The following aspects are "nice-to-have" in the Physics Derivation Graph:
- validation of derivation steps using computer algebra systems
- validation of consistency expression dimensions
- validation of consistency of units when present in expressions
- visualization of the graph
- make the code pretty and easy to navigate for contributors
- document the source code and design decisions
- searching the graph (see this and this and this)
- ability to determine whether paper is written by a crackpot
- ability to detect unintentional errors in an article or book
- cross-document references
- semantic tagging of Latex documents
- converting Latex from arxiv into formats supporting the above objectives
- linking Physics Derivation Graph to existing ontology databases
The core objective of the Physics Derivation Graph is identifying the mathematical connectivity of the various domains of Physics. The same connectivity should be able to relate "basic" Physics (e.g., F=ma) to advanced Physics (e.g., the theory of the Standard model, string theory).
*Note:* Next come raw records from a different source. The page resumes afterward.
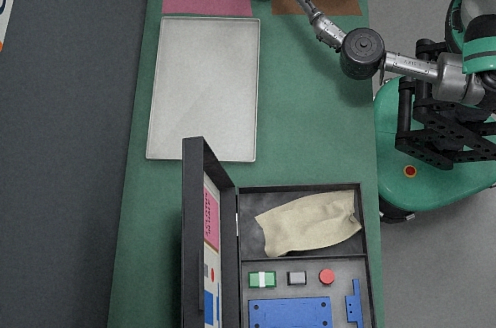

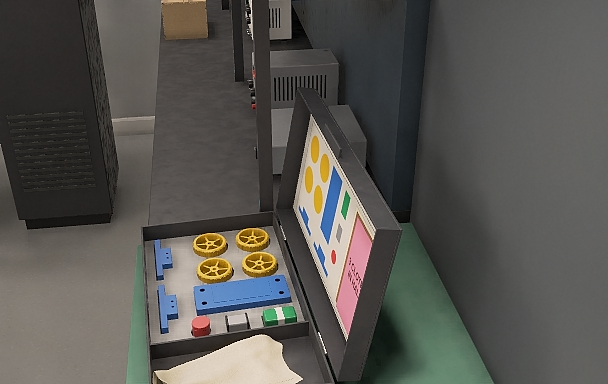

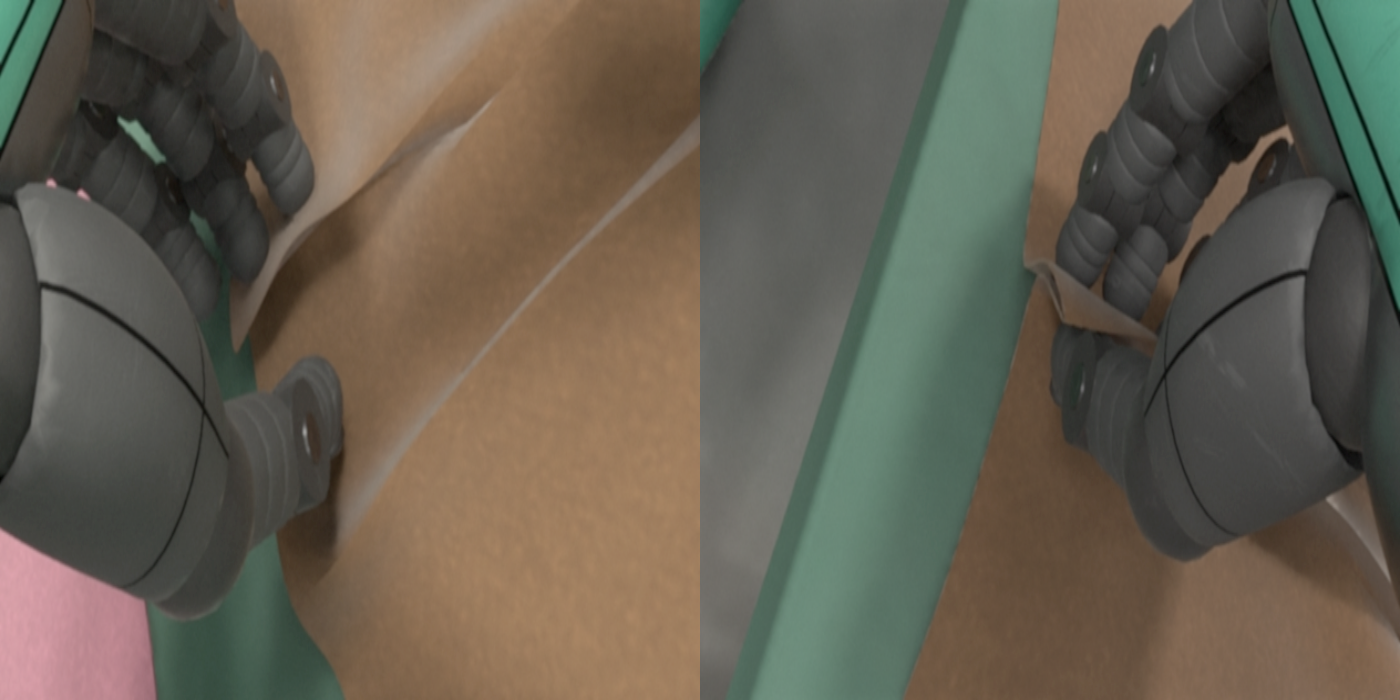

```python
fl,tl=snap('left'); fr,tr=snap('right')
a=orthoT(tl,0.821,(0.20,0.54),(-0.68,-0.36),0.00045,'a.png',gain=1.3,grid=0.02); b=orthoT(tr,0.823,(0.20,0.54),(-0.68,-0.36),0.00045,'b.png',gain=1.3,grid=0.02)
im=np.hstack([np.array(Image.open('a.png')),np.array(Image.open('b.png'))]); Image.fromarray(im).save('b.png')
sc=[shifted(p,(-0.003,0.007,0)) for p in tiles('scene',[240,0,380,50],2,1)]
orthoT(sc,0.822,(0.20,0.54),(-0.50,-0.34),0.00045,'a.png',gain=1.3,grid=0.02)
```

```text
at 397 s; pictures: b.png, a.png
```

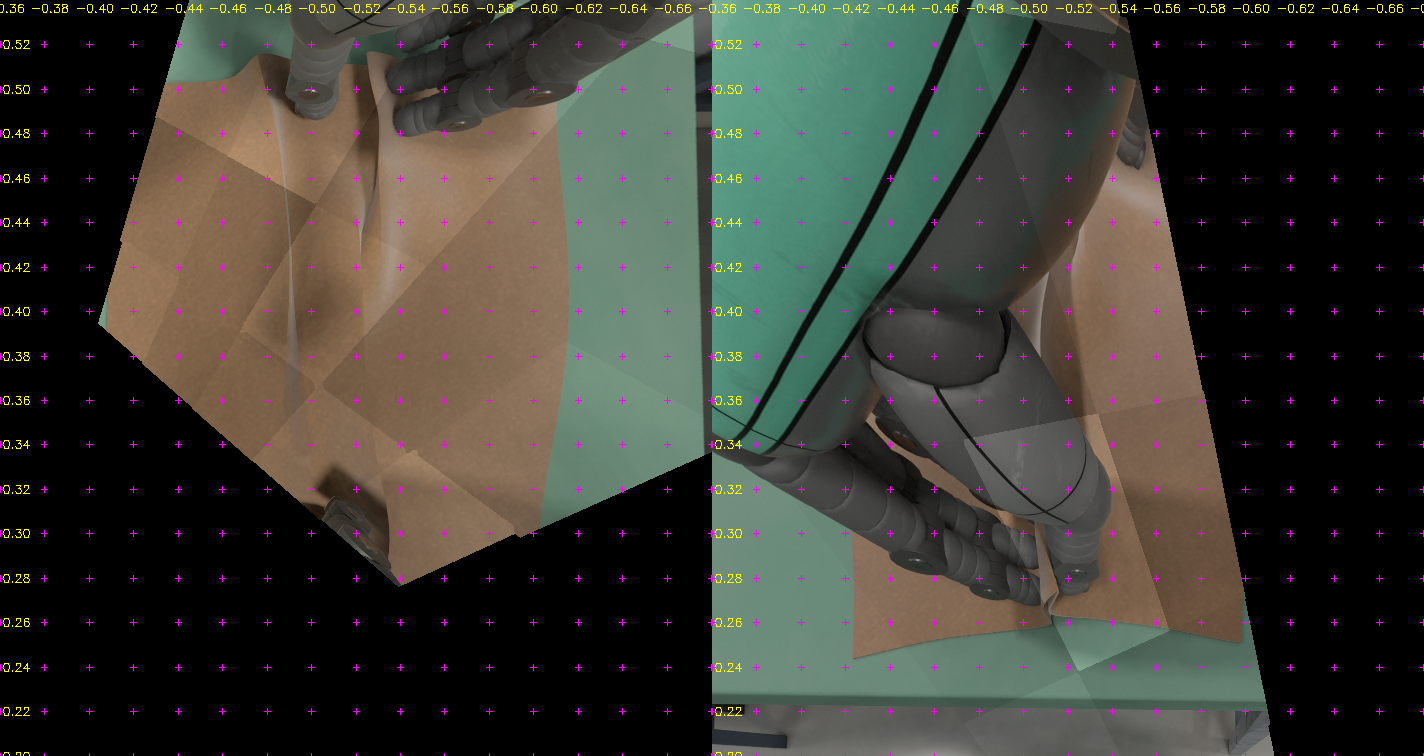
I know of two ways to document the connectivity:
- identify symbol re-use
- identify inter-related derivations at the level of expressions
The symbol re-use is less interesting than the re-use of expressions.
I've previously documented a plan,
but I didn't specify what would qualify as sufficient to show completeness.
What core expressions are representative of all of Physics? Are there a set of expressions that, if shown to be connected by derivations, would be sufficient to demonstrate the span of the concept?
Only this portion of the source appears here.